Hi. I'm Matt. And I have a teenage son. [Hi Matt!]
That's pretty much how every conversation should start for the period of time when your household is beset with teenageritis. Surely somewhere there's a Parent-of-Teenagers-Anonymous support group. (OH! Is THAT what the "school PTA" is about??) It's a communicable disease that is highly contagious even to younger siblings still rockin' single digit ages. Worse still, the only known cure has an incubation period that can last well into your child's thirties.
There's really not much hope... but despite the onslaught of hormones and ignorant rants, you can at least effectively treat the eye problems (or so I assume, because MY eyes don't continually deviate to the ceiling). Simply buy ONE TESLA (and call Elon in the morning) to temporarily inoculate yourself. How does it work? I'm glad you asked!As your asymptomatic teenager blinks away years of disgust and disillusionment with your worldview they'll find themselves starting to grin at the aluminum sculpture you've prescribed. ALL the teenagers know about the Tesla. The ones that are really in the know can stump the car's owners with obscure pop-quiz stat questions-- further infecting themselves with smugness (a potentially harmful side effect of teenageritis).

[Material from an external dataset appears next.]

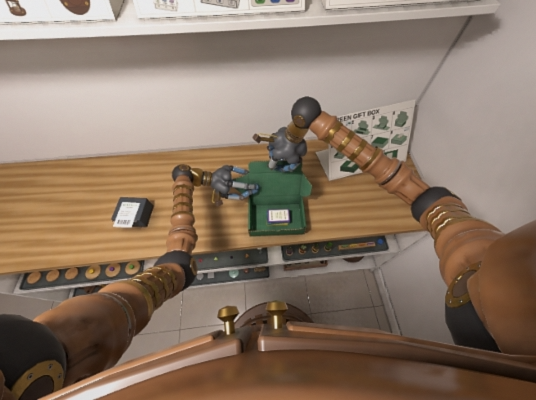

The best treatment option for the eye-rolling is to lock their pupils on the main screen of the Tesla. This serves to focus the hostile energy of the average teenager on something that is far cooler than their study-hall sketches from middle school. Want to add even more swagtonium to your main screen? Pop up the PEACEMAKER package (shown above), survey the descriptions and as your lanky manchild punches the ejection seat buttons-- and they light up! You'll get the obvious James Bond connection and maybe a Transformer reference or too, but brace yourself for the KITT crowd. That's a freaky subset of the phylum.

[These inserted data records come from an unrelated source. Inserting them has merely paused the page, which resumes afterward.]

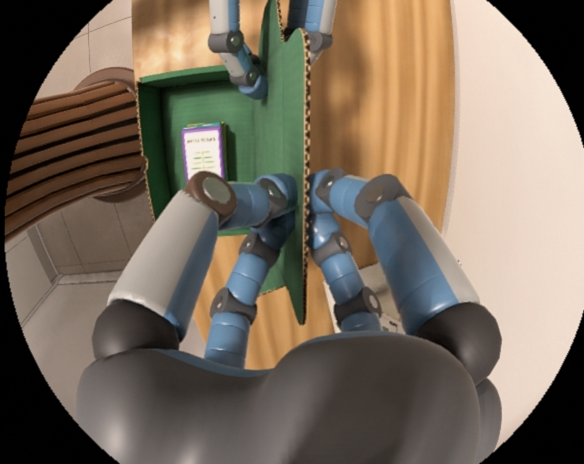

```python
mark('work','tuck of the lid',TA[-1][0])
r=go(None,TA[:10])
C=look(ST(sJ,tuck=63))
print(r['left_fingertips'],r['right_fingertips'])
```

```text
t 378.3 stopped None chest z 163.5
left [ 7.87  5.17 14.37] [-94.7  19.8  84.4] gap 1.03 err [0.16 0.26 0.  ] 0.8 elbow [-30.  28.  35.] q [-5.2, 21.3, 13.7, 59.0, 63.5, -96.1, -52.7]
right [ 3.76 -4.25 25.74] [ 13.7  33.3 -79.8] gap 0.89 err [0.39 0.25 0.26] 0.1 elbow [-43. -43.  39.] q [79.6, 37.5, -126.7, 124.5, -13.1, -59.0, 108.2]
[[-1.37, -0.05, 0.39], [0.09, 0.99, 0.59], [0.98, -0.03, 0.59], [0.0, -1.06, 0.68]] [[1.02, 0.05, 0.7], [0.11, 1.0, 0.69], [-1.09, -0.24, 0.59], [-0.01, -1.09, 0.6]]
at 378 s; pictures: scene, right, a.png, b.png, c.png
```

You'll discover, at the instant your teenager starts talking to you like an actual homo sapiens, that you can save $1000 and NOT buy the "Premium Interior Lighting" package. You don't need more LEDs stashed in useless places to enjoy a few moments of being "the cool parents" because the dome/reading lights and the big display screens are super awesome cool and bright enough that you'd risk a parental acceptance overdose in addition to blowing the needless thousand bucks.
So do yourself a favor. Don't. Parents don't let other parents buy the Premium Interior Lighting package. As you can see from the pictures here, you don't need it and you could be risking your teenager's health and education if you did. Let your sacrifice be exalted! And go get some cool new Docker's for yourself instead.